Remember when Bitcoin dipped below $10,000, losing 50% from December 2017 values at near $20,000?
That was only a couple of weeks ago. Today, it broke the $6,000, only downwards again, sinking as much as 16% to $5,992 on Tuesday.
At publishing time, Bitcoin traded at $6,139.
And it’s bringing the entire Bitcoin family with it.
According to Business Insider (BI), Bitcoin Cash hasn’t been immune from the latest selloff and has fallen below $1,000, for the first time since last November.
And other cryptos a well.
Alternative coins Ripple, Ether and Litecoin all tumbled at least 14%, according to Bloomberg.
What’s going on?
One issue is technical.
Is there is a way to stop the slide for cryptos, which are not subject to any regulations, don’t store value, and are as erratic and volatile as no asset class on earth?
Greg McKenna from AxiTrader told BI: “Increasingly this is looking like a falling knife no one wants to catch. And why would you right now? It’s not obvious what a circuit breaker to this weakness will be, or might emerge from,” McKenna said.
“This could end up a full round trip back into the $1,850 / $2,966 region,” he said.
BI said most other major cryptocurrencies have fallen by between 40-70% over the last month, amid increasing scrutiny from global regulators.
This table from Markets Insider summarises the price action of the major cryptocurrencies over the past month
Yesterday, UK bank Lloyd’s joined it’s US branch and a number of major lenders in banning the use of credit cards for the purchase of Bitcoins or other cryptos for fear people would lose their credit should the digital currencies experience what is exactly happening now.

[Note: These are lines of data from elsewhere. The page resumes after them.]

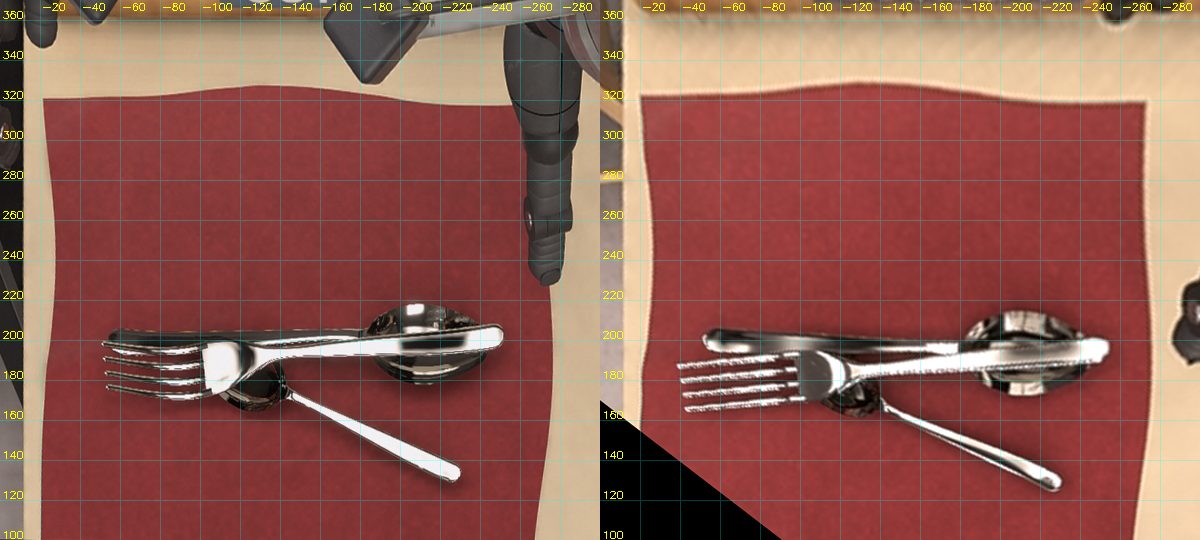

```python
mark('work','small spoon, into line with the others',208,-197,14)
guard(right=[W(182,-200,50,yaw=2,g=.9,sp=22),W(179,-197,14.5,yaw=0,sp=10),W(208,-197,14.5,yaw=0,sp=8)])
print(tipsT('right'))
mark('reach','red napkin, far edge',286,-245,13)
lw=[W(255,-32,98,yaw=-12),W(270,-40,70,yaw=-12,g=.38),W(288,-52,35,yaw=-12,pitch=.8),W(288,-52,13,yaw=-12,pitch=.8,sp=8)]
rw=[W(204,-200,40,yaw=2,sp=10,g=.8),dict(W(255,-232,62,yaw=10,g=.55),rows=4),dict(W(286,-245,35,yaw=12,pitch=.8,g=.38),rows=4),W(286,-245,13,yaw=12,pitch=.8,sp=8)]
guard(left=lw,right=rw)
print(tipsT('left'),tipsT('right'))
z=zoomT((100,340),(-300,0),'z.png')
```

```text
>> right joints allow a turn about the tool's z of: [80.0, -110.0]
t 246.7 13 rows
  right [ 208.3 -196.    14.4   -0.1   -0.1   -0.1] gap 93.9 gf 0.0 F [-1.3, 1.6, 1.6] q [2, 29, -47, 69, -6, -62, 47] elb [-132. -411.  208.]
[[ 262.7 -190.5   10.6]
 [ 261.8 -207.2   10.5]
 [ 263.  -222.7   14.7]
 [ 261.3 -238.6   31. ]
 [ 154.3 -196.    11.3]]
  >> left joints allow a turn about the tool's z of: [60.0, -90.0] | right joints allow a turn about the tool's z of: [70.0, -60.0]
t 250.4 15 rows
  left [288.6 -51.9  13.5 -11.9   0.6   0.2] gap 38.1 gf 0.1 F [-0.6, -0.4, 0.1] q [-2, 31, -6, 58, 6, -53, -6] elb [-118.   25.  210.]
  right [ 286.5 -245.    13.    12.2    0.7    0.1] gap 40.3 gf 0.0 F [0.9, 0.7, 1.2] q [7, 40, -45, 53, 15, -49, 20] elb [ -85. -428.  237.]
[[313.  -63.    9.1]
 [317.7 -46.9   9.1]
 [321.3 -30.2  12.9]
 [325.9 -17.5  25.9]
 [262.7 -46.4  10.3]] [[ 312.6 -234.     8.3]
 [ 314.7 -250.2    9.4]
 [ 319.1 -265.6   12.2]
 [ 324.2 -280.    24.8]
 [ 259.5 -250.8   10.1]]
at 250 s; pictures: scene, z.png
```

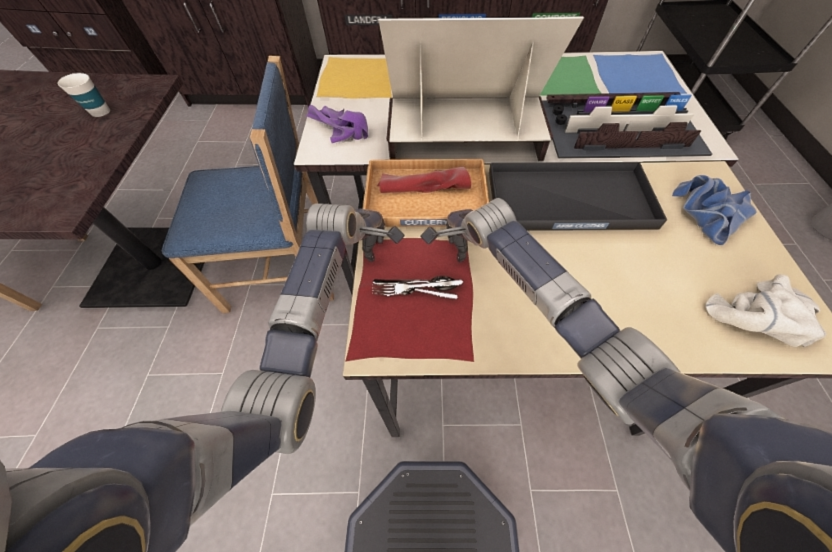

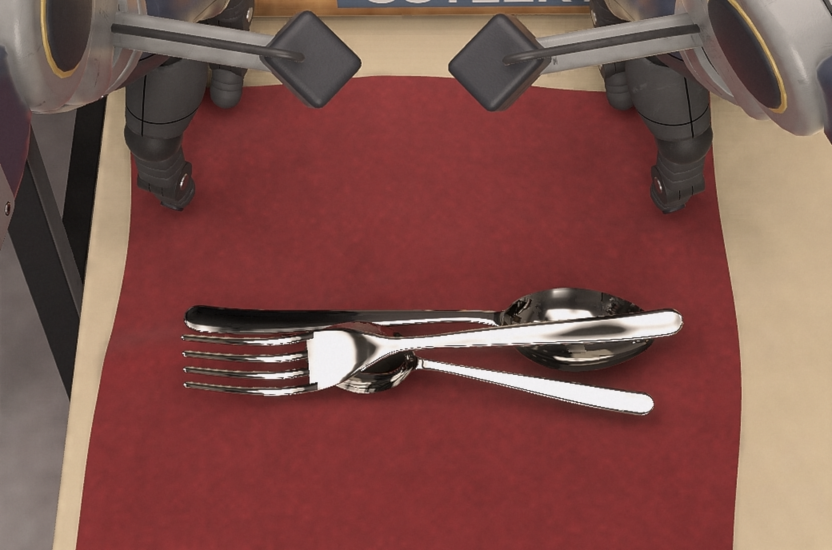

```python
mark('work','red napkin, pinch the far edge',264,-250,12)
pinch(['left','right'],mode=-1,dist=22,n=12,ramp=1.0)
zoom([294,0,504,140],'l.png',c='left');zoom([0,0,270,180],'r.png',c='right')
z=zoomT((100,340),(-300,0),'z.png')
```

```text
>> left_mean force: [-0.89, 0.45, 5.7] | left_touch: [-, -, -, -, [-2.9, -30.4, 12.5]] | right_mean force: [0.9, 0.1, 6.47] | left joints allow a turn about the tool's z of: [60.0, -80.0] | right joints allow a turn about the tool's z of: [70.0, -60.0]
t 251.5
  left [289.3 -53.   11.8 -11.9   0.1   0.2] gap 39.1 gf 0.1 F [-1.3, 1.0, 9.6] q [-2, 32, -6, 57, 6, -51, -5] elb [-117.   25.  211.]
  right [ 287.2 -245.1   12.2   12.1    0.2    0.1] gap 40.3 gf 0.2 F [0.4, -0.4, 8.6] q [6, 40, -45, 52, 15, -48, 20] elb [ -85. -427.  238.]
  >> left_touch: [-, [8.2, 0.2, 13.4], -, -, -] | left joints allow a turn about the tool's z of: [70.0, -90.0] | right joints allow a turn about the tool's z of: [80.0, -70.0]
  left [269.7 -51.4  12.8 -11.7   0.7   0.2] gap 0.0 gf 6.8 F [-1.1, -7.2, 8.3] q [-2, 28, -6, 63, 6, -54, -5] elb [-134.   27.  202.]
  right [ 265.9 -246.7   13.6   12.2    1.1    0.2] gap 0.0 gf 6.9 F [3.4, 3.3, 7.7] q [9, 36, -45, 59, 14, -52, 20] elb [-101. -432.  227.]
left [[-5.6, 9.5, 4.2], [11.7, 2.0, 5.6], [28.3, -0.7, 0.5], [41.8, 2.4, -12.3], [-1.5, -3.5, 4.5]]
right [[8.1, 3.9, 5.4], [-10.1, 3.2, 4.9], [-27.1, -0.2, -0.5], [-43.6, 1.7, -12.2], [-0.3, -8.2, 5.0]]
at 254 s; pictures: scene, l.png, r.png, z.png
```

Last Friday, J.P. Morgan Chase, Bank of America and Citigroup also said they have decided to ban cryptocurrency purchases by their credit card customers.
BI said Chinese authorities have banned access to both domestic and foreign cryptocurrency exchanges and ICO (Initial coin offerings) websites.
The cryptocurrency market has lost $340bn of value since the start of January, and many speculate it has much to do with a regulatory crackdown in Asia.
China news agency Xinhua said regulations on domestic crypto investors engaging in foreign transactions of ICOs and virtual currency would be tightened.
China houses some of the world’s largest bitcoin mining operations
South Korea and India are moving towards a ban of cryptocurrency exchange trading as well.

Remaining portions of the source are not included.